Вот почему я не могу позволить себе погрузиться в восхваление или просто определение понятия, которое ускользает от меня и утрачивает свой смысл, едва оно выходит за рамки лично моего опыта. Я не могу взять в толк, что такое свобода, дарованная мне высшим существом. Я потерял представление об иерархии. О свободе я могу иметь лишь то понятие, какое существует у заключенного в тюрьме или у подданного современного государства. Единственная ведомая мне свобода — это свобода мысли и действия. Абсурд сводит к нулю все мои шансы на вечную свободу, зато возвращает мне свободу поступков и на нее воодушевляет. Лишение надежды и будущего означает рост готовности человека к действию.
До встречи с абсурдом обычный человек живет, имея свои цели, свои заботы о будущем или об оправданности своего существования (сейчас вопрос не в том, по отношению к чему или к кому).
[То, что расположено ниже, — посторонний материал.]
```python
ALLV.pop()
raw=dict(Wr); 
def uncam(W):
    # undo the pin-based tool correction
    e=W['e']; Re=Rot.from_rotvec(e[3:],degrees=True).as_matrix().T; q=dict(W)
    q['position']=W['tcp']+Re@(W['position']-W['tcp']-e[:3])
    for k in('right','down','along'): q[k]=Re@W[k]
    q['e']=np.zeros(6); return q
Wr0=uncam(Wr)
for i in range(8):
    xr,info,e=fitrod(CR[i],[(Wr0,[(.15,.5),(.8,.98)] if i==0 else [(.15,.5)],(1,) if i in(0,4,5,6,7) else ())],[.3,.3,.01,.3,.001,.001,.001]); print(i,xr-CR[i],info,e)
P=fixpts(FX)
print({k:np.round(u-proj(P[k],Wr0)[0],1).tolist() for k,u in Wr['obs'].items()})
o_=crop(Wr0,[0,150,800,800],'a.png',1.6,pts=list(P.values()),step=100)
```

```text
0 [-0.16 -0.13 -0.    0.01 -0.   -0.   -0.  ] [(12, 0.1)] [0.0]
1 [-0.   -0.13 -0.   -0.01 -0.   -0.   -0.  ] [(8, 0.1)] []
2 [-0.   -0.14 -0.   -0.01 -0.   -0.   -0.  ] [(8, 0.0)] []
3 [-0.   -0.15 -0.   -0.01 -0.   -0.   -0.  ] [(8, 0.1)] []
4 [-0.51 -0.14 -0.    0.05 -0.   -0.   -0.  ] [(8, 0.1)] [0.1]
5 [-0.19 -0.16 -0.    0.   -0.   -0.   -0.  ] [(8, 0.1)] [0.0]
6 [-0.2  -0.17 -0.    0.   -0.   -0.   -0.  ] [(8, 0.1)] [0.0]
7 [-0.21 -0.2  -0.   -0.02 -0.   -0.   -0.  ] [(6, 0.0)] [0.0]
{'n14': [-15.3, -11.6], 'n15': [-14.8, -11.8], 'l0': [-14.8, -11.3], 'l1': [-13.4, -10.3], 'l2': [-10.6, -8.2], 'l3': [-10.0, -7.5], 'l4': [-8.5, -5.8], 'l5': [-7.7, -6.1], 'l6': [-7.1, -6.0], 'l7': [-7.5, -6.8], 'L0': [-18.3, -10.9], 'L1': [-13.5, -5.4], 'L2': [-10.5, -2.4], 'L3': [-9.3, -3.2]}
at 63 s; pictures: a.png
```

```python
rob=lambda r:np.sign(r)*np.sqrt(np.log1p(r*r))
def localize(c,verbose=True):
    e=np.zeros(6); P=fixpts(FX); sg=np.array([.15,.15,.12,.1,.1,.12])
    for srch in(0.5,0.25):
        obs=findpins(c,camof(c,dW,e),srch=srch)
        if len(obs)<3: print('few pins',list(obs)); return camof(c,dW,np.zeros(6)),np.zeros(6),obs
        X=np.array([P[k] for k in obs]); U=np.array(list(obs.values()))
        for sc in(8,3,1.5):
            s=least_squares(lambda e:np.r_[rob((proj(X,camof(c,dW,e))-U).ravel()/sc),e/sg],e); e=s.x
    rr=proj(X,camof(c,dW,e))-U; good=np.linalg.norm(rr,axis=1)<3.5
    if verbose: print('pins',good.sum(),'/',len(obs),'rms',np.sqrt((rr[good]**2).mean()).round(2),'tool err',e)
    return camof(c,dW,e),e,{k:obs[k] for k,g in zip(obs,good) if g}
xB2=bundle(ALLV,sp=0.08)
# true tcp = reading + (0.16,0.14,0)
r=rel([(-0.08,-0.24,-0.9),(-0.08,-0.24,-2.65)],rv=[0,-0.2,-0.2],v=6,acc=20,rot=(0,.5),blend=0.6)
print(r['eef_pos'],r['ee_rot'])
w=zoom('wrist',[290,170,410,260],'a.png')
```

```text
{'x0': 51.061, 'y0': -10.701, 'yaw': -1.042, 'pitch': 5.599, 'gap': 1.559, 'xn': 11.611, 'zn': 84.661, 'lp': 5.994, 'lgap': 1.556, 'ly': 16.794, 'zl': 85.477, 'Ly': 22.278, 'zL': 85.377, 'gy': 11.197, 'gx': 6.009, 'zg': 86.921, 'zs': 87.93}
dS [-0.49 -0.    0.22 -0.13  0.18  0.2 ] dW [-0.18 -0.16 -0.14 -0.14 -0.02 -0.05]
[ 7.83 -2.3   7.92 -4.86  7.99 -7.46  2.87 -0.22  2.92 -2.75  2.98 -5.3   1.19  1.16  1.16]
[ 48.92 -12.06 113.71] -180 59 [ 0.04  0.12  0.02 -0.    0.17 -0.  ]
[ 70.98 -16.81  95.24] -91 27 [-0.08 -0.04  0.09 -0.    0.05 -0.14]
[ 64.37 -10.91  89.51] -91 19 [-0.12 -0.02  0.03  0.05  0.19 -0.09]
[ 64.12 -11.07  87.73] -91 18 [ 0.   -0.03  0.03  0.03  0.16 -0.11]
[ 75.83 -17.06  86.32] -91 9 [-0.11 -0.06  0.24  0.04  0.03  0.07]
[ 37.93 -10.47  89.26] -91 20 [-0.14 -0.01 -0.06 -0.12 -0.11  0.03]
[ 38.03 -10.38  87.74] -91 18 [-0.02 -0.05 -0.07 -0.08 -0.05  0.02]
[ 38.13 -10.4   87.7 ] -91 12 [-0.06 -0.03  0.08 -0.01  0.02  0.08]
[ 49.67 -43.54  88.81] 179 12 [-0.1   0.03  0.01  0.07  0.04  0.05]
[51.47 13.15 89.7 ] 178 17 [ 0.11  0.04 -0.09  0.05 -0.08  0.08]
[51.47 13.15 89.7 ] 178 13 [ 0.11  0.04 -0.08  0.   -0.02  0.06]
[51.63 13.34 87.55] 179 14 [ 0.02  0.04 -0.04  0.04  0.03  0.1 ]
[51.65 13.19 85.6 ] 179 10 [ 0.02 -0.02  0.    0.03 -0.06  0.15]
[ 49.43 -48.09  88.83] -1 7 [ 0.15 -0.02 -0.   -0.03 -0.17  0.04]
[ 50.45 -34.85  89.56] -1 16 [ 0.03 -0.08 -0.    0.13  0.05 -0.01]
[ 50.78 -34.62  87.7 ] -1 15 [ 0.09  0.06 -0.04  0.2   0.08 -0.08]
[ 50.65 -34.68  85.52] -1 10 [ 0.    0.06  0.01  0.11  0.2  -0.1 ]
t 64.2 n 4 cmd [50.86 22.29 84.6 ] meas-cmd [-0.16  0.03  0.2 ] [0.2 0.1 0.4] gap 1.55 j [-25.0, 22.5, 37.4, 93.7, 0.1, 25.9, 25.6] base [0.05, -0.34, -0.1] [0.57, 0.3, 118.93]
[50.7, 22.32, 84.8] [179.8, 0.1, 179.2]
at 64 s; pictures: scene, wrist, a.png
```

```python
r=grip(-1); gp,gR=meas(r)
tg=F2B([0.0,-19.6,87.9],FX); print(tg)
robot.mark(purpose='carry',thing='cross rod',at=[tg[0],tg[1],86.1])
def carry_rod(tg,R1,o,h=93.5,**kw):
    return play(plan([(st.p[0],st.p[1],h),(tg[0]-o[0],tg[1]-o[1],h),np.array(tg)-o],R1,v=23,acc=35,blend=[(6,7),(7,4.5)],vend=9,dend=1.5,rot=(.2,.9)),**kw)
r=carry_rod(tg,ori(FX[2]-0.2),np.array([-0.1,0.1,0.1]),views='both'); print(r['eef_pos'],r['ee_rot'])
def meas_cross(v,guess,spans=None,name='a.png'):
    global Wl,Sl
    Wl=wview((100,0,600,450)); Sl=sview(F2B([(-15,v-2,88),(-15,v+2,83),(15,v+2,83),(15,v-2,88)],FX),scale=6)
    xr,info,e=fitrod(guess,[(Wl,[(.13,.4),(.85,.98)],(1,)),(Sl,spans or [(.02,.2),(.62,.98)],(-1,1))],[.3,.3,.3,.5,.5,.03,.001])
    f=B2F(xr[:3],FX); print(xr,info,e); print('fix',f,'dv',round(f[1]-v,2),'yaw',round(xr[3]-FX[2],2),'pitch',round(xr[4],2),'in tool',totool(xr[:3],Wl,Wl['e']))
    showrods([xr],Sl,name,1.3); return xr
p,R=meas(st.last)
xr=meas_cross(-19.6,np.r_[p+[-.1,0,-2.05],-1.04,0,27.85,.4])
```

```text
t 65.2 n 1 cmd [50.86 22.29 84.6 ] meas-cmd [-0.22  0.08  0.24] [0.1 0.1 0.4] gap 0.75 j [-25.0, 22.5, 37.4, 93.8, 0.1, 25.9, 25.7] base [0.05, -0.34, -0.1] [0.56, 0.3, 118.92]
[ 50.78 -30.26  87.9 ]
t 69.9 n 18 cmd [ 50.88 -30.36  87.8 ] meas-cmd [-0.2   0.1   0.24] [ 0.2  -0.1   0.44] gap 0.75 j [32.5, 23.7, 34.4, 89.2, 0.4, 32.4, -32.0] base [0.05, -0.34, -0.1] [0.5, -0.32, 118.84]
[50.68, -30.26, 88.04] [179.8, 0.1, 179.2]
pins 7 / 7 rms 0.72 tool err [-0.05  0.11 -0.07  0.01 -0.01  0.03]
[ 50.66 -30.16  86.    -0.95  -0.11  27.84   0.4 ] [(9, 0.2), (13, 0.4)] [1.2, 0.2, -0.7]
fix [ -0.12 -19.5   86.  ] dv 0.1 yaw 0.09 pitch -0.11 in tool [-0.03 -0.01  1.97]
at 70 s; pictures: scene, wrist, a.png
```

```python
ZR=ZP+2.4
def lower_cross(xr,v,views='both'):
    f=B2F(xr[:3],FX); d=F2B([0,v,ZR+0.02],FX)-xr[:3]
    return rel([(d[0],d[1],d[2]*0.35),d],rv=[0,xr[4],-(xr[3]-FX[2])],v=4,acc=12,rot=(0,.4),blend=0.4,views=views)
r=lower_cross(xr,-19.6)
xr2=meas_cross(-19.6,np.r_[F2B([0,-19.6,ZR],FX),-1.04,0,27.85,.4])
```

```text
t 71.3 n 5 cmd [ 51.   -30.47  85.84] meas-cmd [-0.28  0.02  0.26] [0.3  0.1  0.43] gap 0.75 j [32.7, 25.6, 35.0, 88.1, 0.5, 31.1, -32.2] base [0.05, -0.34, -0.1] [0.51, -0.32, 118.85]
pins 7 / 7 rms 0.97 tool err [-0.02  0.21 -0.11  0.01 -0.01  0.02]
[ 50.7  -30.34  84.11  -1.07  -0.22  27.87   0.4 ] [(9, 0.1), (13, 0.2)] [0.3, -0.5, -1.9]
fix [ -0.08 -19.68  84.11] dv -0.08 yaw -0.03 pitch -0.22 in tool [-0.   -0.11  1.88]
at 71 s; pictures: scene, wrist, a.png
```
Он взвешивает свои шансы, рассчитывает на будущее, на свой уход на пенсию или на работу своих сыновей. Он еще верит, что кое-что в его жизни управляемо. По сути, он поступает так, как если бы был свободен, даже тогда, когда все факты словно взялись противоречить этой свободе. После встречи с абсурдом все оказывается потрясено. Мысль, что «я есмь», мой способ действовать так, будто все имеет смысл (пусть бы я при случае и говорил, что его нет ни в чем), — все это головокружительно опровергается абсурдностью возможной смерти. Думать о завтрашнем дне, намечать себе цель, иметь предпочтения — все это подразумевает веру в свободу, даже если иной раз и утверждают, что свободными себя не чувствуют. Но в момент открытия абсурда я твердо знаю, что высшей свободы, свободы быть, единственно могущей послужить основанием для истины, не существует. Смерть присутствует где-то рядом как единственная действительность. После нее все будет кончено. К тому же я не волен продолжать жить, а являюсь рабом, рабом без надежды на вечную революцию, даже без возможности прибегнуть к презрению. И кто может без революции и без презрения оставаться рабом? Какая свобода в полном смысле этого слова может существовать без уверенности в вечной жизни?
Но в то же время человек абсурда понимает, что до сих пор он был связан с постулатом о свободе, иллюзией которой он жил. В известном смысле это его сковывало. В той мере, в какой он выдвигал перед своей жизнью цель, он сообразовывал свои поступки с требованиями преследуемой им цели и становился рабом своей свободы. Так, я смогу в дальнейшем поступать не иначе, как отец семейства (или инженер, или народный вождь, или сверхштатный почтовый служащий), которым я готовлюсь стать. Я верю, что могу выбрать, быть ли мне вот этим, а не тем. Правда, я верю в это бессознательно. Но одновременно я придерживаюсь моего постулата и относительно верований тех, кто меня окружает (иные из них так уверены в своей свободе, и простодушие их так заразительно!), относительно предрассудков моей среды. Как бы далеко от моральных и социальных предрассудков им ни удавалось держаться, частично их влияние испытывают, а с лучшими из них (предрассудки бывают и хорошими, и дурными) даже сообразуют свою жизнь. Так человек абсурда понимает, что в действительности он не был свободен. Сказать яснее, я втискиваю мою жизнь между изготовленными мною загородками в той мере, в какой я питаю надежду, или беспокоюсь о моей личной правде, о том или ином способе жить и творить, в той, наконец, мере, в какой я стараюсь упорядочить мою жизнь и тем самым допускаю, что у нее есть смысл. Я поступаю подобно стольким внушающим мне отвращение чиновникам сердца и ума, которые заняты, теперь я это отлично вижу, исключительно тем, что принимают свободу человека всерьез.